Second, we should have learned at least since the invasion of Iraq how very easily these agendas can be exploited by American imperialism and its European servants to stoke hatred of rival states, widen support for US geopolitical agendas that have no real connection at all to spreading democracy, and encourage military spending that is directly contrary to action against climate change.
This problem is exemplified by the German Greens and their leader, the foreign minister Annalena Baerbock. The Greens joined the German coalition government last autumn with an agenda of action to mitigate climate change, but also of increased hostility to China and Russia (in the name of human rights and democracy) and support for Ukraine and for Nato. In the months before the Russian invasion, Baerbock called for increased pressure on Russia, ruled out a compromise over Ukraine, and described the EU’s relations with China as a “competition of systems” that “pitted democracy against authoritarianism”. This neoconservative formula has now been adopted by the Biden administration too.
The result was to disable Germany from helping to avert the war. This was disastrous, because Germany was one of the only Western countries that could have successfully brought about a reasonable compromise with Russia (with which it had retained reasonably good relations and economic contacts). The Greens’ approach might have been excusable if the party had been willing for Germany to fight to defend Ukraine – but of course it had, and has, no such intention. In the end, the Greens’ supposed support for Ukraine was the very purest form of an ethics of sentiment, with no concern at all for actual consequences.

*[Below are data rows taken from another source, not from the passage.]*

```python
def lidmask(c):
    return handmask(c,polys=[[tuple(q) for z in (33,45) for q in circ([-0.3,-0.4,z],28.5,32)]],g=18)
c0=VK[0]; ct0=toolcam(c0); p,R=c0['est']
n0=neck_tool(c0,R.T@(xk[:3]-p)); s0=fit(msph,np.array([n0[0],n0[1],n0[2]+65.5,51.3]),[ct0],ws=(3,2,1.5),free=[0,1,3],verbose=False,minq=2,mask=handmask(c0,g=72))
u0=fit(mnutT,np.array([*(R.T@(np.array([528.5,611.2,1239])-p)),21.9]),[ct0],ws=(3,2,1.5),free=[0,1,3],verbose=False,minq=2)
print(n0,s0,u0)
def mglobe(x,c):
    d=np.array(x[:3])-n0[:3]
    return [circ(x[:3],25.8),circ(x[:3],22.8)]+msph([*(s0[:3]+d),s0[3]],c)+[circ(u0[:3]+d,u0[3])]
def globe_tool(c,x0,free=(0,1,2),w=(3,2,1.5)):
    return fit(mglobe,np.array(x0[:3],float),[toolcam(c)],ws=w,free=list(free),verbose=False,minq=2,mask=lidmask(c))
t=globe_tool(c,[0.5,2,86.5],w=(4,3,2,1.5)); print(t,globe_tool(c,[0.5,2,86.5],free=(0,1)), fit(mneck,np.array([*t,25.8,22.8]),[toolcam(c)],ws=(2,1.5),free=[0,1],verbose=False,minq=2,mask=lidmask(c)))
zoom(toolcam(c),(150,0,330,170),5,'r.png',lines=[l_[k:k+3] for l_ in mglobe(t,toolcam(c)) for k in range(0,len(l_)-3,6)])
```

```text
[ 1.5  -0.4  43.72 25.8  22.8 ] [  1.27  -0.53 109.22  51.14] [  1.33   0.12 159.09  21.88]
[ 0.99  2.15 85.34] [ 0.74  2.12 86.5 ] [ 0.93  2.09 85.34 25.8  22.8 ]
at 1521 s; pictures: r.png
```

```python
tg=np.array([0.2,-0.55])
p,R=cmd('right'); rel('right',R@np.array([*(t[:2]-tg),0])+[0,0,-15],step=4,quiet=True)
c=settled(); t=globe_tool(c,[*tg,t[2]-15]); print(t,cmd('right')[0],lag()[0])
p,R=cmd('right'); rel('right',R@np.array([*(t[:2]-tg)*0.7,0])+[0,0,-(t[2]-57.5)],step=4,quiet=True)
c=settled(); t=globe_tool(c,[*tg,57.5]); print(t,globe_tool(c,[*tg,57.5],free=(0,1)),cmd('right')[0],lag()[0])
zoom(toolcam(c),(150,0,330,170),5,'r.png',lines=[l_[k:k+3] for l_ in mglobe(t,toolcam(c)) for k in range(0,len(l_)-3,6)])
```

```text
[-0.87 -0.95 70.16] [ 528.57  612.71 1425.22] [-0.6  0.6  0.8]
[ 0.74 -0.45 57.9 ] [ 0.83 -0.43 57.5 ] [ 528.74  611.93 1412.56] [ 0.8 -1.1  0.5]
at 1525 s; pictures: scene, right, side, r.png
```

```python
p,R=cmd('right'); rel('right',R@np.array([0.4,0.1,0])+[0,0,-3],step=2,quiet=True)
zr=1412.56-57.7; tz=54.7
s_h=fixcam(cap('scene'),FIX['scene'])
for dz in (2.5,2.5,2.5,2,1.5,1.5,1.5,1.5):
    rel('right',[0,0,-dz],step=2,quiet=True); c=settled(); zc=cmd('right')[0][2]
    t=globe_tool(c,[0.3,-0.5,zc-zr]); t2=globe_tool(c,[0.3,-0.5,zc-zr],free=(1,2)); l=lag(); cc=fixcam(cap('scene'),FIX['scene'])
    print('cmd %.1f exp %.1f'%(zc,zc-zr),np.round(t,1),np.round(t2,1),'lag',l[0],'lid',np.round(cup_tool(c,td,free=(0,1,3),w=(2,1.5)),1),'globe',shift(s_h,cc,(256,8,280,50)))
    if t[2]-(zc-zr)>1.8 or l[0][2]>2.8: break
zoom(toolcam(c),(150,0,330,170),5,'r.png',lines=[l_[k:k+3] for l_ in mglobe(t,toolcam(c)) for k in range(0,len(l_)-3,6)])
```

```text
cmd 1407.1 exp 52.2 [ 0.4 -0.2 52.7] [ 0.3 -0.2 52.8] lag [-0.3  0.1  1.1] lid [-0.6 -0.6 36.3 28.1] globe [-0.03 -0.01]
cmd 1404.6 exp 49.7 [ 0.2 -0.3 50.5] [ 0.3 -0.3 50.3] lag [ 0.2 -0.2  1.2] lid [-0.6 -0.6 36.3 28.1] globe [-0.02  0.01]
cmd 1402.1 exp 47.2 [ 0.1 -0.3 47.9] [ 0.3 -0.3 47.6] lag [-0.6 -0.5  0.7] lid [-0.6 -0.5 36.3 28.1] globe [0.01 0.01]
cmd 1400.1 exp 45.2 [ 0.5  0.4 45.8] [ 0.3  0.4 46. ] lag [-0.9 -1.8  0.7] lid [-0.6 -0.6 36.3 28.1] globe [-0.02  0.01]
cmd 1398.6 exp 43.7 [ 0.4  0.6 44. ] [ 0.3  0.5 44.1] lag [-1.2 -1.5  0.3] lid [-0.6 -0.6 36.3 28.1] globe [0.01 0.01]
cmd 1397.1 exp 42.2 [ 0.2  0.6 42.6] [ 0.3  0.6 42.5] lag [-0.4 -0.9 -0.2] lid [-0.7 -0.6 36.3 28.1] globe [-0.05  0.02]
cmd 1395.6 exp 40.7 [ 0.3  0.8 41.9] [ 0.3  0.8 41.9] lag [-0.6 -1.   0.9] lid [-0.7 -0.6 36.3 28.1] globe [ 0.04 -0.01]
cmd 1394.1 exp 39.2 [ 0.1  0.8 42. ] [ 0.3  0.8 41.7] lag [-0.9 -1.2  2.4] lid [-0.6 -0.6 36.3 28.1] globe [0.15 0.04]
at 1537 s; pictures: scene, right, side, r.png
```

The logical and ethical befuddlement of the German and other European Green parties reflects another failing, which is the inability to think about the long term, notwithstanding their avowed concern for future generations. To date there is no evidence that democracies are better at addressing climate change than authoritarian systems. Some of them are; but the worst offenders in the world in terms of per capita emissions are either Western democracies (the US, Australia and Canada) or Western allies (the oil-rich Arab monarchies of the Persian Gulf).
As for the future, we have no idea which kind of regime will prove superior, either in terms of mitigating runaway climate change or dealing with the appalling social and economic consequences of the warming that our emissions have already made inevitable. In all likelihood it will be a mixed picture, with some democracies and some authoritarian states doing relatively well, and others very badly. The test will not be about democracy, but state efficiency and social solidarity.
If we fail to limit climate change, very few of our present political and ethical concerns will seem of great importance to our unfortunate descendants. A world wracked by ecological catastrophe will most certainly not make for propitious conditions for creating and sustaining humane, tolerant societies. The climate journalist David Wallace-Wells has predicted that, even at three degrees of global warming, the 22nd century will be “the century from hell”. If they have democracy and human rights in hell, Satan does not appear to have been informed.
Anatol Lieven is a senior fellow of the Quincy Institute for Responsible Statecraft in Washington DC and author, among other books, of “Climate Change and the Nation State: The Realist Case” (Penguin) and “Ukraine and Russia: A Fraternal Rivalry” (US Institute of Peace).